William Wong, former president of the Bahamas Real Estate Association (BREA) said recently that the government did not fully understand what they were doing when they removed the tax cap.
“The government didn’t really think it through by removing the ‘cap’ of the real property tax for second home buyers because some of these people have very expensive homes and they will pay a small fortune in real property tax which will have a negative effect on someone wanting to move here and pay such a heavy penalty in property tax,” Wong said.
“If you are faced with a $200,000 to $300,000 tax bill from real property tax, my goodness, it certainly will make you re-think, do I really want to be here? Can I find a cheaper place to live other than The Bahamas?”

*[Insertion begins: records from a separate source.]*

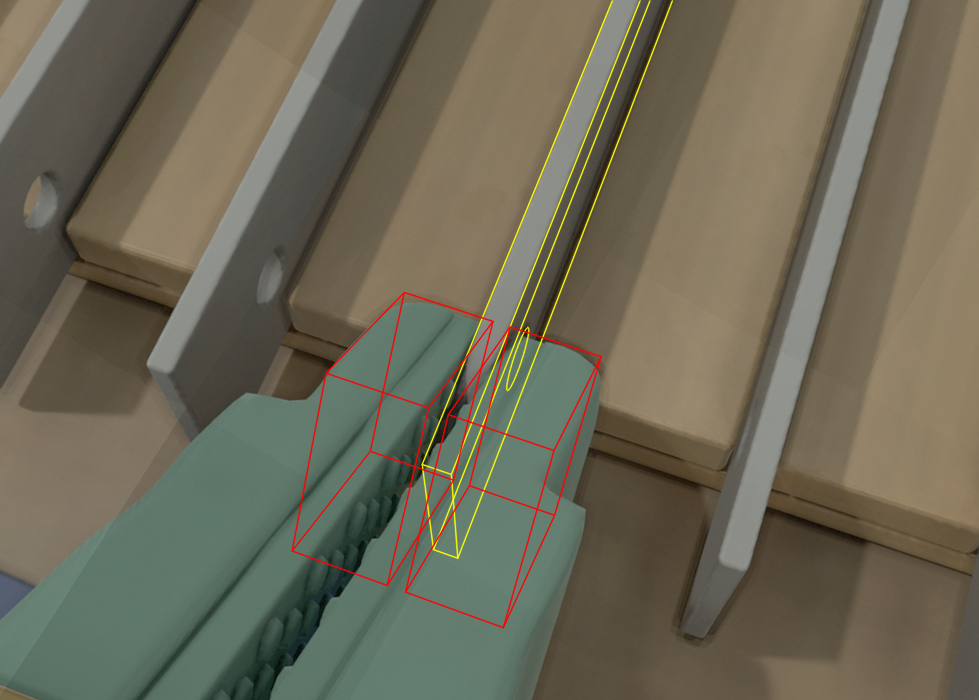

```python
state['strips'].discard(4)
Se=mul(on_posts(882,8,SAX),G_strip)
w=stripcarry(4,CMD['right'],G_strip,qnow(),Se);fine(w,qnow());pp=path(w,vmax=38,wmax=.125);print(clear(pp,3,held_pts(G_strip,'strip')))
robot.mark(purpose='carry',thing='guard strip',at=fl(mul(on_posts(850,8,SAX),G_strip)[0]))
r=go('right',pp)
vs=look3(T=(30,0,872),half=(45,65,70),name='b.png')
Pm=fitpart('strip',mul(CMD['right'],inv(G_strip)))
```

During the tabling of the 2018/2019 Budget Communication, Prime Minister Dr. Hubert Minnis announced that the government would implement various concessions in respect of Real Property Tax by increasing it.

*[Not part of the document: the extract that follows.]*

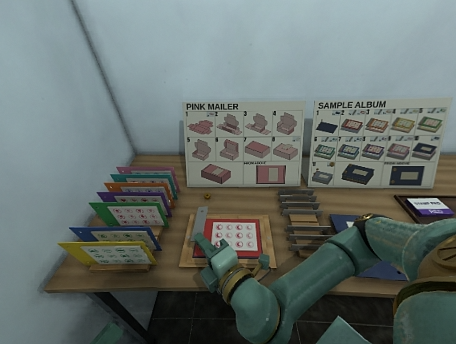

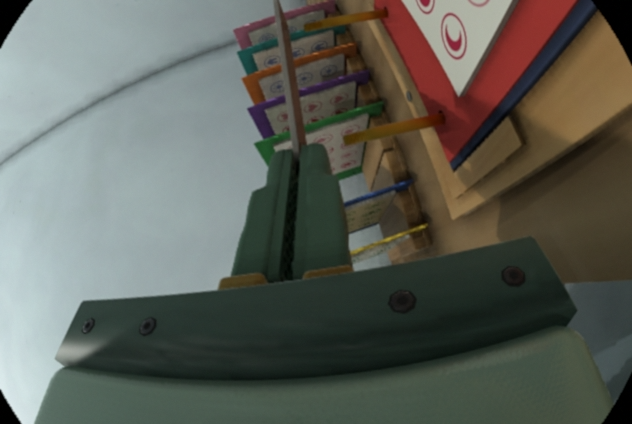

H.G Christie’s top Real Estate earner Ryan Knowles told Eyewitness News that the government’s new “concession” on the real property tax will be a “little bit of an impact” on the market.
“First time home buyers – buyers under $500 thousand … you’re going to have some of an impact because all of a sudden their costs to acquire a property will now go up (slightly). If you would’ve been saving for months and months to acquire a property and you have to get to certain amounts in order to buy a property, now you have to wait a bit longer now,” Knowles said.
Knowles explained that the long wait will trigger the market experiencing some shrinkage.
“Usually summers are the slowest part of the year, but we’ve been incredibly busy the past few months. We’ve seen a lot of activity – people who are still in the market are still moving ahead with their purchases even though the value-added tax (VAT) has gone up,” he said.
“For our business, in particular, it hasn’t affected us, but I’m sure some people have put their plans on hold due to this.”
The ex-pat buyer is a different story, according to Knowles, who said that usually, if you can afford to buy a home in The Bahamas, then a couple percentages here or there probably won’t make a difference. For Knowles, those buyers are more comfortable financially, as they have the ‘wherewithal’ to be able to purchase, even with the slight tax increase.
“They want to know how it affects them, but once we give them the information they still moved forward with their purchase,” he said.
“People are wanting to buy and I emphasize with them and anytime taxes go up it makes it hard for the average Bahamian to be part of the process.”